I forget to mention that not every casino starts with the KYC verification (Know Your Customer) the moment somebody registers on their site. Players can ask for the verification anytime though. In this case, it does not even matter, frankly.

It's common practice that a player is verified when a withdrawal is requested, not sooner.

Another alternative is that KYC is triggered when the first deposit is made, but it's mostly due to the payment verification at this point. When cryptocurrency is used, there is nothing to verify though.

I also agree with StonedTwat regarding the comments on the way your son purchased the cryptocurrency.

This is the crucial part, I'd say.





Sophiav
2 years ago

There's an association helping victims of these unregulated casinos, here's the link, you might try talking to them but i think it's gonna be very hard to get your money back, there's a lot of dirt behind these things.

https://sbgok.org/

Edited by author 2 years ago
martimaster98
2 years ago

How does the organization work? Do they deduct commission from the amount they manage to acquire for you?

1 year ago

Sophia, I'm sorry to hear about your son. Unfortunately, and I say this PO'd, that he is among tens of thousands of under aged kids gambling/gambled on Stake.

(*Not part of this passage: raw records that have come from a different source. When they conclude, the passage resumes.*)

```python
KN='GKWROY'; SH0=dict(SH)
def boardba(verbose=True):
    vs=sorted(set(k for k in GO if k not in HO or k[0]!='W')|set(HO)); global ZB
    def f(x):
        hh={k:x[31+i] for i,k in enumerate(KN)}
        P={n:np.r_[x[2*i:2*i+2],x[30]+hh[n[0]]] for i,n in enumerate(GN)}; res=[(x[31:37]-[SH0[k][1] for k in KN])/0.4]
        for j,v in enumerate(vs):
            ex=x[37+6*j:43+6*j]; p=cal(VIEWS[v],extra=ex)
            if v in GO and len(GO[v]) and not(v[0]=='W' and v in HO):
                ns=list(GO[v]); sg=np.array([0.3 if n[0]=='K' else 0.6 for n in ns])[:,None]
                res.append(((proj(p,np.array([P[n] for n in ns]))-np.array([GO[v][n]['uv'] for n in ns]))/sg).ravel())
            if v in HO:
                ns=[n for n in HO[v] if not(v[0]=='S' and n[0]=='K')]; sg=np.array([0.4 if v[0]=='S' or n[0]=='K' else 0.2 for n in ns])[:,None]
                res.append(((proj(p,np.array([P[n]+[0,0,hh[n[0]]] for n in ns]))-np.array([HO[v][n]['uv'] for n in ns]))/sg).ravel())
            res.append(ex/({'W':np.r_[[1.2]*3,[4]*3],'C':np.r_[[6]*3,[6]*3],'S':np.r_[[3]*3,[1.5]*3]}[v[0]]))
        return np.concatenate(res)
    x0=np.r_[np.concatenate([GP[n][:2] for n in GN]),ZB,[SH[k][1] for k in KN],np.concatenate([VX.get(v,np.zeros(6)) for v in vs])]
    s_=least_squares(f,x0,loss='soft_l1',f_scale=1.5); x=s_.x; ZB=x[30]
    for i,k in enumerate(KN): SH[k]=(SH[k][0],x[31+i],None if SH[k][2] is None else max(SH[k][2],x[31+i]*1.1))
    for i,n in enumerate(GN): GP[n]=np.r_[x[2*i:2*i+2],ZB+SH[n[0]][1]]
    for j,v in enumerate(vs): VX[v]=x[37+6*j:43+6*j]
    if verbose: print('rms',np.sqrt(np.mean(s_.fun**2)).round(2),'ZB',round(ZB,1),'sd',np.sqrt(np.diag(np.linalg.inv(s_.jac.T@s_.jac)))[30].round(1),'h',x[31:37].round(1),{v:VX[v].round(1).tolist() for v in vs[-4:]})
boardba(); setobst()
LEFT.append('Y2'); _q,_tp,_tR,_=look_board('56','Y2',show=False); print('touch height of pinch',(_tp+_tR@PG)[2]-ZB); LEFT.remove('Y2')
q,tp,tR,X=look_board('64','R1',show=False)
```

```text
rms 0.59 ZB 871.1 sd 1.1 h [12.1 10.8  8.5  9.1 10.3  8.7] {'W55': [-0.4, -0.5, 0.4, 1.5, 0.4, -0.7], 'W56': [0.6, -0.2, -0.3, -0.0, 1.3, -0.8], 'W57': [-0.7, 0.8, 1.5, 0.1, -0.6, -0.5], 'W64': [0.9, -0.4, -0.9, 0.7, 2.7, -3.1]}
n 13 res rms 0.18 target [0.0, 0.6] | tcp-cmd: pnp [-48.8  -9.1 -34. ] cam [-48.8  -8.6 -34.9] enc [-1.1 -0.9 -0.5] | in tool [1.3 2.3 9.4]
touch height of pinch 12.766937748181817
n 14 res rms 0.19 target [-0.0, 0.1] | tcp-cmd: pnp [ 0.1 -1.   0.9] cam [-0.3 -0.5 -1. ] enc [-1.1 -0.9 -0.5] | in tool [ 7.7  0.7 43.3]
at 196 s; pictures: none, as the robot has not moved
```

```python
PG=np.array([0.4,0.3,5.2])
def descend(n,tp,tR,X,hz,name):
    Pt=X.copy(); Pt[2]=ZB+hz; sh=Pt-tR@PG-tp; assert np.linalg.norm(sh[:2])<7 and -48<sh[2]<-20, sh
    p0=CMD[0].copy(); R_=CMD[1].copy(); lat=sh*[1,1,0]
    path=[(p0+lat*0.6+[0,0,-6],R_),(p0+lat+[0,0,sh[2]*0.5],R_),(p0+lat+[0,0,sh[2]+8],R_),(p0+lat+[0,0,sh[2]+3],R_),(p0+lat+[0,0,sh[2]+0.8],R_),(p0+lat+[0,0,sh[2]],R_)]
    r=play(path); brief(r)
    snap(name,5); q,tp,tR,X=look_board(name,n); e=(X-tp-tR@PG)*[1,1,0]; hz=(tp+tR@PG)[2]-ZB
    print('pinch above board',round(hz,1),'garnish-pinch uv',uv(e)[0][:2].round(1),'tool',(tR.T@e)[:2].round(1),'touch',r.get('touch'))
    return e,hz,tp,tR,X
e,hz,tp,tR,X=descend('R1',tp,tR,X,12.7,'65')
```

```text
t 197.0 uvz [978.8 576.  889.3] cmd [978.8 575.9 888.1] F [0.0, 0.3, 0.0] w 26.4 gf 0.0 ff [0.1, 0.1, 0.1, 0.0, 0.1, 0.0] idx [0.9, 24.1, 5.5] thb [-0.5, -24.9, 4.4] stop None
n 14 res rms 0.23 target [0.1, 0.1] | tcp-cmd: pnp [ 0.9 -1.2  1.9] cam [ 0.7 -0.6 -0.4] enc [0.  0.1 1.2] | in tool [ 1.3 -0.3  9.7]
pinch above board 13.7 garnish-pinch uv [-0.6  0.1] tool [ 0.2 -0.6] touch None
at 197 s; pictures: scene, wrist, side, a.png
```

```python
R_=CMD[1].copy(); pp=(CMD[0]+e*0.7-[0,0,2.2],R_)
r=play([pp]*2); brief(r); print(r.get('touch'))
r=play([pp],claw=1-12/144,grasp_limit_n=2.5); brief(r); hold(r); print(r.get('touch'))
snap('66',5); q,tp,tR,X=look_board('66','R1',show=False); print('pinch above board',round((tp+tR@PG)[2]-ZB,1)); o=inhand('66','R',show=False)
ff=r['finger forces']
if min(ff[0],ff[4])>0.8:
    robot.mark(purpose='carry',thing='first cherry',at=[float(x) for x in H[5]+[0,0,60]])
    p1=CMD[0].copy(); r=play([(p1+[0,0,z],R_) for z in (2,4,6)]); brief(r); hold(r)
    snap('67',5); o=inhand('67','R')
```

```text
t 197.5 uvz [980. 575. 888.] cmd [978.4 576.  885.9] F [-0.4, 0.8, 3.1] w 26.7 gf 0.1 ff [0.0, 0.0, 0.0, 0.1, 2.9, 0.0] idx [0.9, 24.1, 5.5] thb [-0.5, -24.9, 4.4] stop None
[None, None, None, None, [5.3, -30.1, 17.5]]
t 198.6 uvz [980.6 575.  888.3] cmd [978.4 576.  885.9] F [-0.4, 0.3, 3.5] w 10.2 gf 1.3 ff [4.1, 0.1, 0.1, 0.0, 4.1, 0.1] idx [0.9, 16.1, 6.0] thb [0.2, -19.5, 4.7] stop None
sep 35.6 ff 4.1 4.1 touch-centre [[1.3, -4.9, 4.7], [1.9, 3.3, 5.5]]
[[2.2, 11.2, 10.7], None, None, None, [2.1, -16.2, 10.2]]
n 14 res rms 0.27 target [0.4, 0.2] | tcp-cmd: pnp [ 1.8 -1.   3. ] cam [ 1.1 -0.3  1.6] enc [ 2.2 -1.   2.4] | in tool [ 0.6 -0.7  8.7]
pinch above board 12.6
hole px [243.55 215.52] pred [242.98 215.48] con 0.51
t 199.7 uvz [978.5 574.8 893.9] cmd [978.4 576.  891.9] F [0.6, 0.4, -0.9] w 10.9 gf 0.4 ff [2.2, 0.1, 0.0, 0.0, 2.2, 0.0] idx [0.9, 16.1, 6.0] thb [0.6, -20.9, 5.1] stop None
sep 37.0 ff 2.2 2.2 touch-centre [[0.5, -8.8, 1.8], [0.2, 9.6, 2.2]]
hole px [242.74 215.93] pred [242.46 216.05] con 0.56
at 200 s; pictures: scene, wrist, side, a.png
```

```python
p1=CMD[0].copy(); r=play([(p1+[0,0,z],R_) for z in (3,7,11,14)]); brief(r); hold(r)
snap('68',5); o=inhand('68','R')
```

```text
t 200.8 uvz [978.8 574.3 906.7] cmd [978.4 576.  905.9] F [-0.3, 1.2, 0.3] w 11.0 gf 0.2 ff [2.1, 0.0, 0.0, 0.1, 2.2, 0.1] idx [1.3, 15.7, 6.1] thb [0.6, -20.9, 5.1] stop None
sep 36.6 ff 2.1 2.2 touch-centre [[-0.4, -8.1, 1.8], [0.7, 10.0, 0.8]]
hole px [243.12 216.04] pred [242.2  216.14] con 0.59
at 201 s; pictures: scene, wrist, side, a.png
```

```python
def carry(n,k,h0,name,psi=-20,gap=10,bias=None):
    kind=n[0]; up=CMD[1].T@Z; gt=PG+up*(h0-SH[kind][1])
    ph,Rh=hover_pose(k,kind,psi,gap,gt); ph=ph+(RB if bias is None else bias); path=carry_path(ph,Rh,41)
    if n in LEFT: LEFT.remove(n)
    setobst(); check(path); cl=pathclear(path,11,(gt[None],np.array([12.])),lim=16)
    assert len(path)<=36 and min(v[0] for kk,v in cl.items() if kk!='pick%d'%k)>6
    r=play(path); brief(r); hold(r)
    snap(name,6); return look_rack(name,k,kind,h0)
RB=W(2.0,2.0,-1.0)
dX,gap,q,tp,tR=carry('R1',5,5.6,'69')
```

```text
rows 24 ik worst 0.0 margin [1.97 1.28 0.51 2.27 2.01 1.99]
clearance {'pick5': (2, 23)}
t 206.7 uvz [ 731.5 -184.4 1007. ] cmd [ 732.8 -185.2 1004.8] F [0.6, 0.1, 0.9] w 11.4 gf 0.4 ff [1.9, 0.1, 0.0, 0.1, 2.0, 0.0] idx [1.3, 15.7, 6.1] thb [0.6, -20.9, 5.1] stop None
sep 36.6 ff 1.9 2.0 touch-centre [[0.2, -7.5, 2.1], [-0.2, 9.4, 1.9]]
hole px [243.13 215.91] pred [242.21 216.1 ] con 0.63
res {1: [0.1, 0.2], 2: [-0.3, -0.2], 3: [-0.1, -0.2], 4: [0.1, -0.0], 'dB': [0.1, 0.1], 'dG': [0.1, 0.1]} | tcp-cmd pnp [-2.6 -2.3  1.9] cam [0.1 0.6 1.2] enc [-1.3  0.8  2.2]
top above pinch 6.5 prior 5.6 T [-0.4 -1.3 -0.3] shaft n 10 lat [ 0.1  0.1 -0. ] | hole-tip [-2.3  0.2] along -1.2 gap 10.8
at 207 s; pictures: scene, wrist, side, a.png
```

So for those wondering how? My friend & I collabed on this video explaining just how easy Stakes made it for under aged gamblers. They never had an age verification process, which is highly illegal. Worse, they werent allowed to operate in USA, they bypassed that for having their twitch influencers to use a VPN and theyre all set. Again explained in video. We now live in a dangerous society where the cyber underground world can bypass so many laws. Trust me, when you watch it, will have everyone shaking their heads https://www.youtube.com/watch?v=Ic7PX3tOTdc

Now Stakes is presently being sued by a former partner for 400 million. I'm reaching out to his representing lawyers tomorrow in hopes of seeing if they, or someone they can refer too, do a class action lawsuit against stakes.